Diversity is both a strength and weakness for Metronomy, as some of their songs are much more texturally and lyrically rich than others. Opening track “The Upsetter” begins with Mount howling over a simple, unimposing beat. While the band has the musical talent to let their instruments do all of the work, the opening track is more about establishing the main recurring voice of the album—a desperate lover with a message for his beloved that he wants to beam to her over satellites. Then we get a bizarre voice that may be a man’s and may be a woman’s—we only know that, in the context of the song, it must be the other’s response. A nostalgic guitar riff comes in towards the end of the song, the plethora of sounds and voices comes to a close, and the tone of this wild ride is set.
In contrast to the bland instrumentals and vocals of tracks like “The Most Immaculate Haircut,” an eerie synthesizer opens “Monstrous” and continues muted for the entirety of the song as the rhyme and steady metrical pattern of the lyrics hit the mark beautifully. Mount sings, “Hold on tight to everything you love / Honestly it’s all that I care about,” and it sticks in the listener’s ear. But even this grows old as the insecurity of the song becomes palpable in the rigidly imposed structure of the desperate lyrics.

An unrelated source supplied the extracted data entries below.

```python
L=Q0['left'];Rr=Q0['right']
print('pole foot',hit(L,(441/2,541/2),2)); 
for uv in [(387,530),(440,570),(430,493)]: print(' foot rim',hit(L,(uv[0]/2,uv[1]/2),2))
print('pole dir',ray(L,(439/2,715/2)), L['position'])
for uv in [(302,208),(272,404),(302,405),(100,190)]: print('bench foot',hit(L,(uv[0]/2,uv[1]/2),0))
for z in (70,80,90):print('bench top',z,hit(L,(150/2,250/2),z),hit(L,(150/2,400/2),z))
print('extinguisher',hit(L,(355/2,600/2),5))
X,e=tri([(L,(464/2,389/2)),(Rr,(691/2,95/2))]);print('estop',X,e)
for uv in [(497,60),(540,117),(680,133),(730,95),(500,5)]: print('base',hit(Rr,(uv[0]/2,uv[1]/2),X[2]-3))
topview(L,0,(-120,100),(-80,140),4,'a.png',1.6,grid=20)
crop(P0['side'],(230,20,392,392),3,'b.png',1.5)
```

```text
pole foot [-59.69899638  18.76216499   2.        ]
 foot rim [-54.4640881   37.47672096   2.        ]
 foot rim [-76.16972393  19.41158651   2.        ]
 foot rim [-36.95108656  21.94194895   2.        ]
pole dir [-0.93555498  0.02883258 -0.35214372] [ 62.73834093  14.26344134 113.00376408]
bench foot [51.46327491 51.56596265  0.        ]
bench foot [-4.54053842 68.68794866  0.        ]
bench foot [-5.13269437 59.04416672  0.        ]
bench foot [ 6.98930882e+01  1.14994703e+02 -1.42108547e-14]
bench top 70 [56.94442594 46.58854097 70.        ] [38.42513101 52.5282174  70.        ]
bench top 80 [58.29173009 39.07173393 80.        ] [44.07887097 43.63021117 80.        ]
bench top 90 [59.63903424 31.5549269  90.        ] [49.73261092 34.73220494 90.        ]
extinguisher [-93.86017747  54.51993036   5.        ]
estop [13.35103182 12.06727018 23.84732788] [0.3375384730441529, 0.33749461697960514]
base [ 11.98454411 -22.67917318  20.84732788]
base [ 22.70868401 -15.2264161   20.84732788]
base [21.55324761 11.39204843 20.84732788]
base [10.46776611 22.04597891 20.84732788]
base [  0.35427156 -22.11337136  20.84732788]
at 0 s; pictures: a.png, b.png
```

Metronomy asserts its musical prowess in opening many of the songs. such as “Boy Racers” and the titular “Love Letters,” with lengthy instrumentals that make the vocals feel unwelcome. Though not the highlight of the album, the vocals are certainly intriguing. As the content of the “love letters” is sometimes self-indulgent but often endearing, this is a mostly positive ambivalence. The persistent discomfort at this messy Pollock-like splatter of emotion, highlighted in tracks such as “Love Letters,” adds to the profound experience of the album. This amalgam of love letters that make up the album can be awkward, melancholic, and timid but remains interesting rather than frustrating, beautiful rather than cliché.